An episode of hit US sitcom Black-ish, which was pulled by ABC over concerns that it was too anti-Trump, has become available to watch for the first time.

The network dropped Please, Baby, Please in 2018 because it was worried about the script’s “partisanship”, creator Kenya Barris said at the time.

Barris has now said he went back to ABC in the wake of the Black Lives Matter protests to ask it to reconsider.

“We hope it inspires some much-needed conversation,” Barris said.

“[Conversation] not only about what we were grappling with then or how it led to where we are now, but conversations about where we want our country to go moving forward and, most importantly, how we get there together.”

The Golden Globe-winning Black-ish follows the lives of an upper-middle-class African-American family led by Andre “Dre” Johnson, played by Anthony Anderson, and Rainbow Johnson, played by Tracee Ellis Ross.

It’s known for tackling social issues alongside personal ones. However, Please, Baby, Please supposedly contained more anti-Trump material than the show had tackled before, at a time when ABC was courting more conservative viewers.

The episode sees Dre improvising a bedtime story to his young son, in which he expresses many of his concerns about the state of the US a year after Donald Trump – whom he calls “the Shady King” – was elected.

Another scene finds Dre and his eldest son arguing over the rights of NFL players to take a knee during the national anthem.

At the time, Barris and ABC said they had mutually agreed that the episode wasn’t ready to be seen.

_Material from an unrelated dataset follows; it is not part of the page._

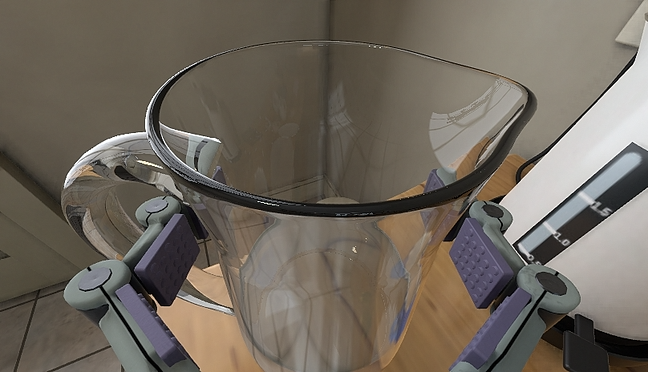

“One of the things that has always made Black-ish so special is how it deftly examines delicate social issues in a way that simultaneously entertains and educates,” ABC said in a statement at the time.

“However, on this episode there were creative differences we were unable to resolve.”

In a statement on Instagram on Monday, Barris gave his own explanation of the story and the decision’s reversal.

‘Grappling with the state of our country’

“We were one year post-election and coming to the end of a year that left us, like many Americans, grappling with the state of our country and anxious about its future,” he wrote.

“Those feelings poured onto the page, becoming 22 minutes of television that I was, and still am, incredibly proud of. Please, Baby, Please didn’t make it to air that season and, while much has been speculated about its contents, the episode has never been seen publicly… until now.”

The episode has been made available on streaming service Hulu, which, like ABC, is owned by Disney.

Barris said Disney TV accommodated his request to make the episode available following the re-airing of episodes titled Juneteenth and Hope in the wake of renewed Black Lives Matter protests.

The dispute over Please, Baby, Please led Barris to leave ABC Studios and sign a new deal with Netflix.